Comment Re:Except ... (Score 1) 250

How is that a bad solution?

When your problem is having a lot of people who by definition can't be limited in any real fashion of their access in order to their job, a good answer is, depending on what you think the cost of a breach is, to centralize and reduce the numbers to a level which is manageable for near constant surveillance.

Maybe you can't keep a close eye on 1000 sysadmins (reasonable, its a number well above the monkey-sphere size of a human brain, so there's a espirit de corps issue there) but if you could get that number down to 100, then that's low enough that you could run them all in the same department, where everyone would "know" everyone as a real person with some room to spare for management and oversight.

It might not be an ideal or cheap solution, but it would work. Maybe they're weighting off the increased scope of a potential breach against the reductions in likelihood or speed with which it could be caught? Maybe, just maybe, you, Slashdot poster, aren't actually smarter then everyone else in the world.

Comment Re:No need for that anymore... (Score 1) 250

The fact we usually know what Mossad has done doesn't speak well of their effectivness. You want your secret intelligence services to do things that remain secret.

The other thing to remember is that by and large the CIA are spies. Mossad is notable because they kill a lot of people, but that's hardly what an intelligence agency is actually all about.

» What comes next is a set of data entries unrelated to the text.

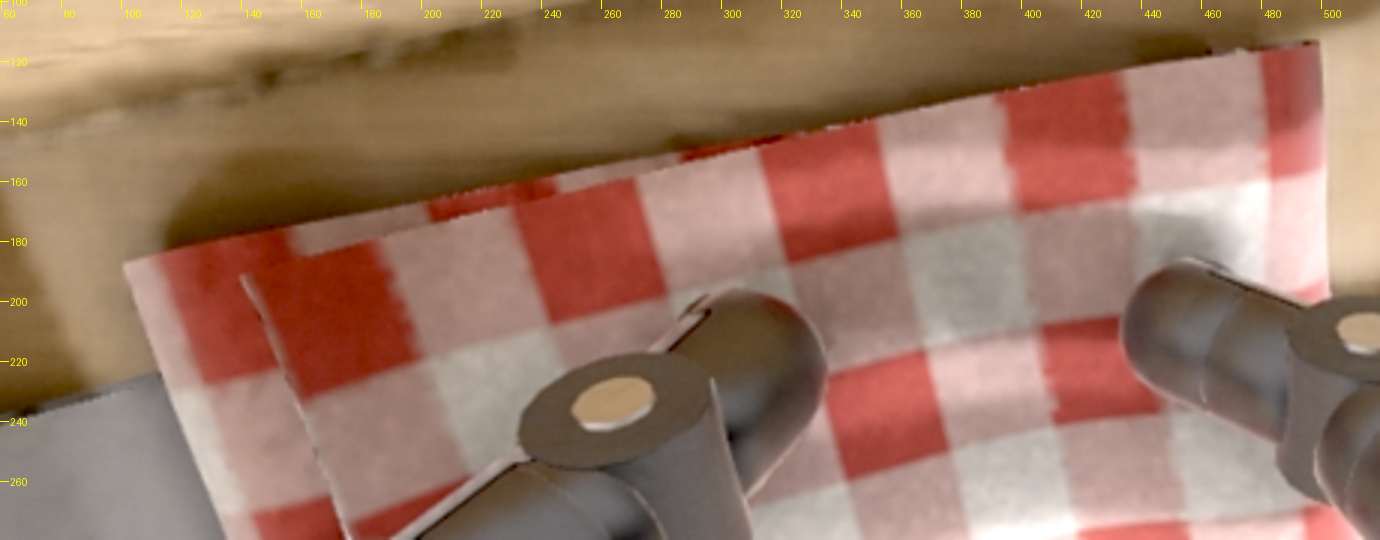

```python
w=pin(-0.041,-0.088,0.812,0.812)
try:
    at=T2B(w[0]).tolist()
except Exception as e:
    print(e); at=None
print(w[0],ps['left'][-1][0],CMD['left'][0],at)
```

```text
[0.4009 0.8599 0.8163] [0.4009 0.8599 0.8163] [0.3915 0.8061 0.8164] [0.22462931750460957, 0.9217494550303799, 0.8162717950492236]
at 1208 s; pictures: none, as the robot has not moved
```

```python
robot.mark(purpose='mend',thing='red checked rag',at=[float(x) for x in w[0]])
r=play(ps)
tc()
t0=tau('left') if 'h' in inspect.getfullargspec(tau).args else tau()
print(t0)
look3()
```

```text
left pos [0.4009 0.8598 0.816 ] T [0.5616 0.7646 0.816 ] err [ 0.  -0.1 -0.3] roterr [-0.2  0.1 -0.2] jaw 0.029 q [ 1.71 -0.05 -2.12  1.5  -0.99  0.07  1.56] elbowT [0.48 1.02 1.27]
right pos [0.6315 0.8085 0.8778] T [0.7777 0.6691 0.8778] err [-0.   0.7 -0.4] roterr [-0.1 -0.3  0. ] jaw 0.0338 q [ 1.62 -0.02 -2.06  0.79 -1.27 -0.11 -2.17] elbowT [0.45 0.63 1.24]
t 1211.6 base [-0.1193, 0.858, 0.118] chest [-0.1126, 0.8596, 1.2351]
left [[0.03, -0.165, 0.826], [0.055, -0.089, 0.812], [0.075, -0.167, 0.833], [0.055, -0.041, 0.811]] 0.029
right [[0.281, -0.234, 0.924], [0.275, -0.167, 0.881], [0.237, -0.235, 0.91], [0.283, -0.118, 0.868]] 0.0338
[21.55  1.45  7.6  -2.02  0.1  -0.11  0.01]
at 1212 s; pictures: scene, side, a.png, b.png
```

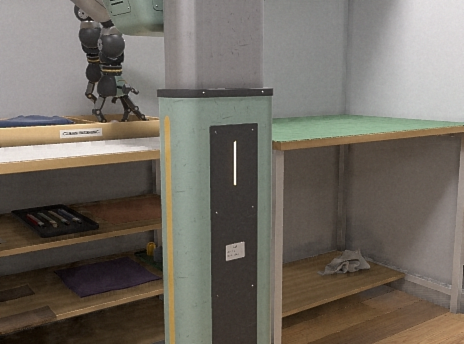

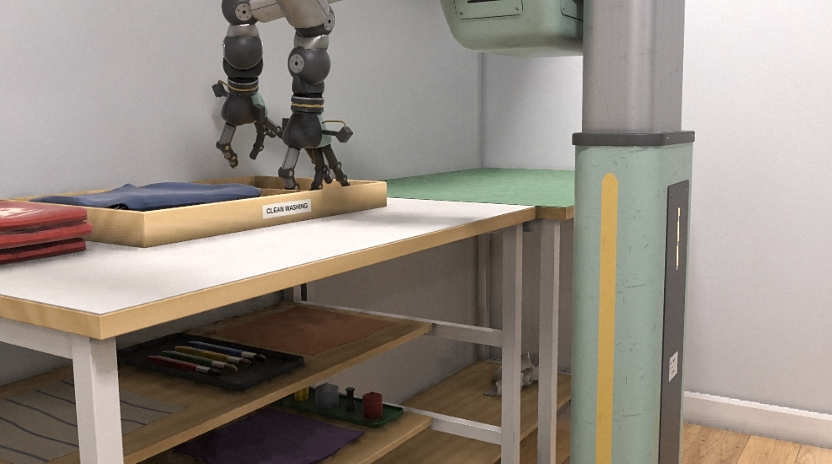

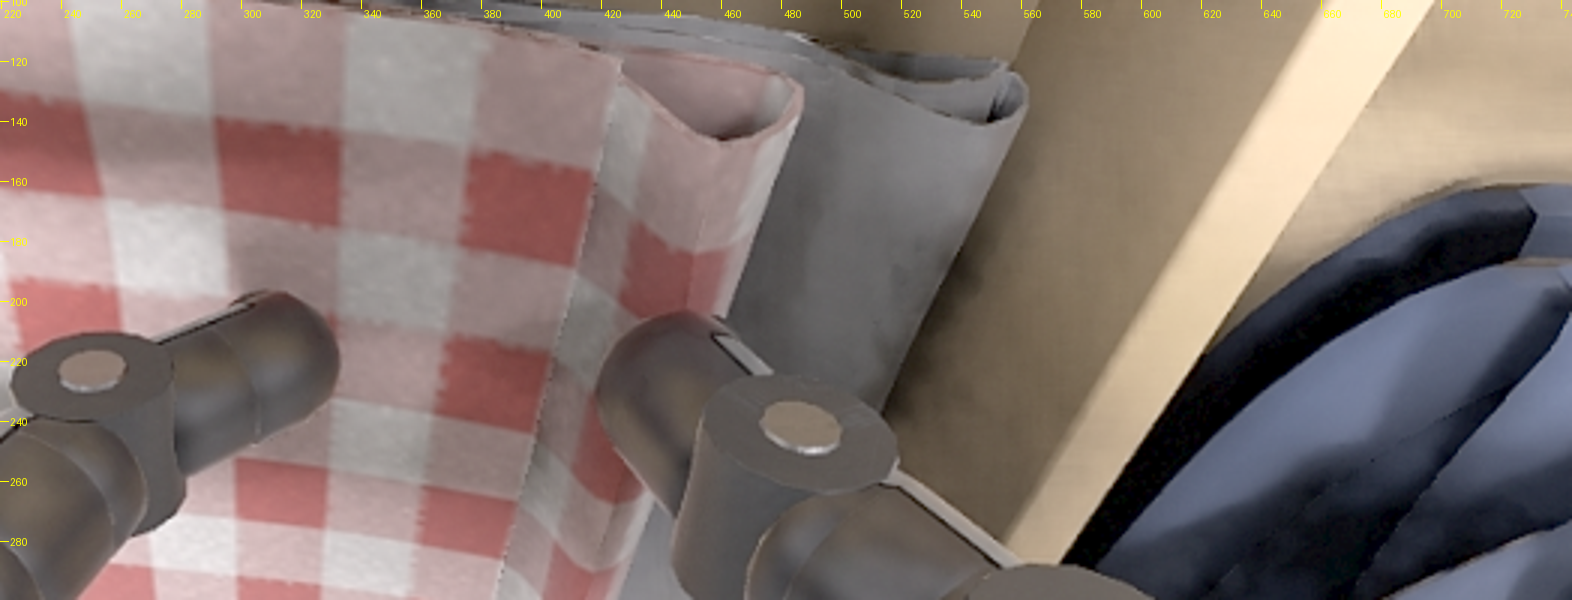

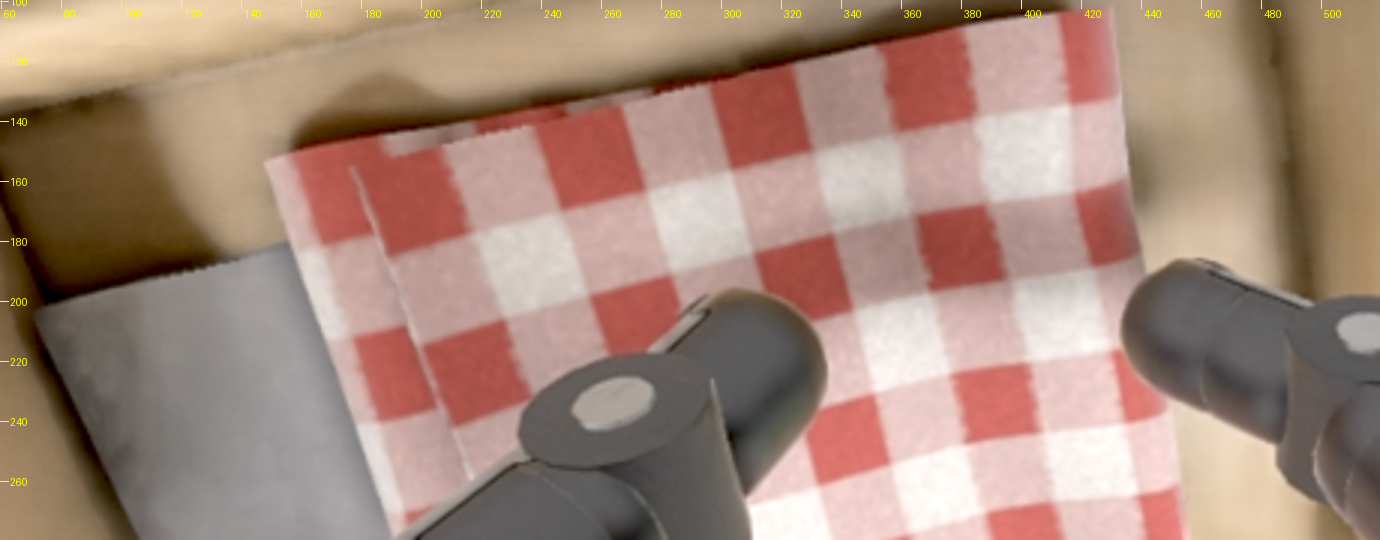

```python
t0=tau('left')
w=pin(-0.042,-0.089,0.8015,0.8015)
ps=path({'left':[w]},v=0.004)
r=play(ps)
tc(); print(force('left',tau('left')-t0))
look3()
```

Comment Re:But but but...... (Score 4, Interesting) 262

Elon is _not_ the kind of guy to bow to conventional wisdom. SpaceX is one giant experiment to reevaluate 'conventional wisdom' about access to space, from the ground up. They're learning that while certain corners cannot be cut, there _are_ ways to economise.

Tom Markusic has come right out and said that they can develop Merlin 2 (engine for their super-heavy lift vehicle) in three years for $1b. I don't know the odds of a company the size of SpaceX getting their hands on that kind of money any time soon.

The thing about SpaceX is that it would be really great if NASA could get out of the business of getting access to low-earth orbit, and focus instead on the types of platforms that get us from LEO to the moon or other planets. The best way forward I can see for the immediate future of manned exploration is definitely going to be figuring out what can be done with SpaceX platforms - and Elon Musk at least seems super onboard with anything involving sending people to Mars.

Comment Re:Is anybody surprised? (Score 1) 147

But the thing is this is all digital: it can be data-mined easily. You're not going around to businesses collecting receipts, or having to even mangle data so it can be correlated from different sources. Everything's in the same format, and easily analyzable by computer.

Part of the difficulty of normal forensic accounting is that the data formats suck. But for pure tracking purposes, BitCoin is a dream - all the data is owned by everyone all the time as a nature of the protocol, so you can build social graphs and run correlation functions as much as you want.